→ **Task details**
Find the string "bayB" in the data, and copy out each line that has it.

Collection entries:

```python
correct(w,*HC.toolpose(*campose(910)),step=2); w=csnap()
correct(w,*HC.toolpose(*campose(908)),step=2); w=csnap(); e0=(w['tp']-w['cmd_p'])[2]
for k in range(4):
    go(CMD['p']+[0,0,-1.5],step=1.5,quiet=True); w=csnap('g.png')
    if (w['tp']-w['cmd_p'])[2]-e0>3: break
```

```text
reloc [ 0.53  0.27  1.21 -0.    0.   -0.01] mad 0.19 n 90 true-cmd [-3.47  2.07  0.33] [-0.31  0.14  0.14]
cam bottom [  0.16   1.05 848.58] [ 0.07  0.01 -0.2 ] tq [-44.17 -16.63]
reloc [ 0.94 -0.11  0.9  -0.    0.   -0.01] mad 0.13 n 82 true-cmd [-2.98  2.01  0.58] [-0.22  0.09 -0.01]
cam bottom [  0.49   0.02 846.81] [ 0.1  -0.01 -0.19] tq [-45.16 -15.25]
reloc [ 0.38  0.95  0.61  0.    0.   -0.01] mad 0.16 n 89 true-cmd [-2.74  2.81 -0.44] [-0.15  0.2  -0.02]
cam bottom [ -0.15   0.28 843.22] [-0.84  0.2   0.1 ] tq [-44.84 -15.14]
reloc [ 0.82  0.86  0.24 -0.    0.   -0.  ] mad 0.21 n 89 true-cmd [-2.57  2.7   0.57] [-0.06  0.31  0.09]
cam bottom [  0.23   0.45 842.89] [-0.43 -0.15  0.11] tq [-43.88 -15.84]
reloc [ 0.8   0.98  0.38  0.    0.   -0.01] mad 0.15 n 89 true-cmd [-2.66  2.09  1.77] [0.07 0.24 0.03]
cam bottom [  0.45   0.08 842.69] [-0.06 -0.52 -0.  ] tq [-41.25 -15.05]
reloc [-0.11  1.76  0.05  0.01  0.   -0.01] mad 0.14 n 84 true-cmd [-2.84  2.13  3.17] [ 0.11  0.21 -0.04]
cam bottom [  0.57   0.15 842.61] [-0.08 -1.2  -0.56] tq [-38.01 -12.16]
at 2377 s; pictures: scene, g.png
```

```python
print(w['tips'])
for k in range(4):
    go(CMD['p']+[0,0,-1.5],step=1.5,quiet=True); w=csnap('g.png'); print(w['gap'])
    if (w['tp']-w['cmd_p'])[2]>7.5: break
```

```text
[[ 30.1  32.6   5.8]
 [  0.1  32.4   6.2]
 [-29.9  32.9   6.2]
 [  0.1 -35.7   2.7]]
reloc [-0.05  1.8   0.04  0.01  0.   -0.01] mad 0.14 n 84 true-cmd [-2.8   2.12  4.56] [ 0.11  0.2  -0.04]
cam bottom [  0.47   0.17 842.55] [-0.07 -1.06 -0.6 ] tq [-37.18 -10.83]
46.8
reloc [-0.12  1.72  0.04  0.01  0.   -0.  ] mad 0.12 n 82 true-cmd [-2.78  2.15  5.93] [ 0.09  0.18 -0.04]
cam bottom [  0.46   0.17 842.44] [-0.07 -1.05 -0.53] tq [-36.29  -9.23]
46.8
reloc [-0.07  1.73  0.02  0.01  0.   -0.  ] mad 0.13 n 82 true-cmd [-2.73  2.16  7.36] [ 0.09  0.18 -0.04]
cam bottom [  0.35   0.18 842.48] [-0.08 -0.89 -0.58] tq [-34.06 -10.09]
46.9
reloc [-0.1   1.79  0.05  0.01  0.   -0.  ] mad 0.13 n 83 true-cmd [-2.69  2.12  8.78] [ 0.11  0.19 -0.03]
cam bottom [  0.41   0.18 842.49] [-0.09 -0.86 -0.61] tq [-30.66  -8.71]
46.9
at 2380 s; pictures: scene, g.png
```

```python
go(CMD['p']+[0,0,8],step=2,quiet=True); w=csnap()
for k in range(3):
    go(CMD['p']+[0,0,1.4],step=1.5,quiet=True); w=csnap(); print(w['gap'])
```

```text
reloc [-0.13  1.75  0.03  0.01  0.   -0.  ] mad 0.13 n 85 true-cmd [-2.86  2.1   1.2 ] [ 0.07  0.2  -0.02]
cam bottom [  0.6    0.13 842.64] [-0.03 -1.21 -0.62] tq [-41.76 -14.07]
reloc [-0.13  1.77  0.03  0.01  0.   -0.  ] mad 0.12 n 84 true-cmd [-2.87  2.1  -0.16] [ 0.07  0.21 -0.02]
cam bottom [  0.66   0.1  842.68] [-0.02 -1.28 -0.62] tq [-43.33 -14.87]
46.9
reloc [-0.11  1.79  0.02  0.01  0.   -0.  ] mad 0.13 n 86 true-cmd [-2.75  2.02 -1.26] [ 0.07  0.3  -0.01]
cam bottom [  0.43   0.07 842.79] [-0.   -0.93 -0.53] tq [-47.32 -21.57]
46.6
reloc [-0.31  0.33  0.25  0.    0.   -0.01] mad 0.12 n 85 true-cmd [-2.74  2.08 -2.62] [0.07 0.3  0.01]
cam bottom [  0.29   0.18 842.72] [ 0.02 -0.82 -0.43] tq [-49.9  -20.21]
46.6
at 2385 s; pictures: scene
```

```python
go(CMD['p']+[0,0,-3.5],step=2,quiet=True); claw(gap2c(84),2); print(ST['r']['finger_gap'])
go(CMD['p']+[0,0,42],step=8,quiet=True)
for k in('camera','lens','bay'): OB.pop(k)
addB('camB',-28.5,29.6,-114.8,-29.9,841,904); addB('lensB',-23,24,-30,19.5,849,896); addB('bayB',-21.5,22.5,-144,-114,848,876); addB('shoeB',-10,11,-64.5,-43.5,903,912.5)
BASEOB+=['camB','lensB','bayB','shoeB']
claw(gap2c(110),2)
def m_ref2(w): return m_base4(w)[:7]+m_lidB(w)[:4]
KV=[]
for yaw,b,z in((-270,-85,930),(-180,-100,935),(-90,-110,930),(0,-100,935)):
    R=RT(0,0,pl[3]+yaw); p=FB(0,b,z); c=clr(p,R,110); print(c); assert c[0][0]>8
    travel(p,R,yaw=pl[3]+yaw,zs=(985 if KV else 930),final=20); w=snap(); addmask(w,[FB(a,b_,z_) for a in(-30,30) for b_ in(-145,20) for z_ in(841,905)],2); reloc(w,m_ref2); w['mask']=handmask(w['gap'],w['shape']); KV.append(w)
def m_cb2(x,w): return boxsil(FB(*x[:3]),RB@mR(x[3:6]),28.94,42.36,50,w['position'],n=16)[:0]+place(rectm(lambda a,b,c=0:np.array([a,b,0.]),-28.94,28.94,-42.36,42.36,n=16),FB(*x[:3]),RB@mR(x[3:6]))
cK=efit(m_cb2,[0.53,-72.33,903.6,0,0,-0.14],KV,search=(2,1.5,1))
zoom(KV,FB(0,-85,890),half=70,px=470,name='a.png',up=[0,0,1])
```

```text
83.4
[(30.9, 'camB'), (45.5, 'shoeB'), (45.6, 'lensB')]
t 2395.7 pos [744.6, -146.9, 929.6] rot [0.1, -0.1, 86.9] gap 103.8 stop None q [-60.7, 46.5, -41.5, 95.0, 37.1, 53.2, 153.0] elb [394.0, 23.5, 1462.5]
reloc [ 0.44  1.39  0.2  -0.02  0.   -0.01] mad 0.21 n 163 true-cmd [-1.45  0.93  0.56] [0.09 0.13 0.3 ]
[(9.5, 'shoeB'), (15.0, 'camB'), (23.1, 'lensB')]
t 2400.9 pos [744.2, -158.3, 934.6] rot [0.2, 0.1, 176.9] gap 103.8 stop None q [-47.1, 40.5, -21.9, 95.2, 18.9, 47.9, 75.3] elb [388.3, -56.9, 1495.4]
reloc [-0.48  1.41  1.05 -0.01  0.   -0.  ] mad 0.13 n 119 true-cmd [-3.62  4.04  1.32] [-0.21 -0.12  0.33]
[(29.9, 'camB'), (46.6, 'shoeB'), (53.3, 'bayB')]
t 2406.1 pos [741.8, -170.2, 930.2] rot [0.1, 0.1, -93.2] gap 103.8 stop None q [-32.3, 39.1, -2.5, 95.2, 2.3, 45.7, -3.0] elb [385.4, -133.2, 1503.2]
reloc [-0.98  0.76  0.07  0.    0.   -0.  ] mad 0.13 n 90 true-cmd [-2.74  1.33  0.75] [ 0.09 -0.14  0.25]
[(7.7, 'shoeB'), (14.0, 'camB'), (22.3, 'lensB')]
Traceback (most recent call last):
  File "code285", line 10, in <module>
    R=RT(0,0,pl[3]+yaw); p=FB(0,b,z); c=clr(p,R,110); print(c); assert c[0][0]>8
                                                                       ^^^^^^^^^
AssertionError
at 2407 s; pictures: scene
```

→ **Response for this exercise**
addB('camB',-28.5,29.6,-114.8,-29.9,841,904); addB('lensB',-23,24,-30,19.5,849,896); addB('bayB',-21.5,22.5,-144,-114,848,876); addB('shoeB',-10,11,-64.5,-43.5,903,912.5)
BASEOB+=['camB','lensB','bayB','shoeB']
[(29.9, 'camB'), (46.6, 'shoeB'), (53.3, 'bayB')]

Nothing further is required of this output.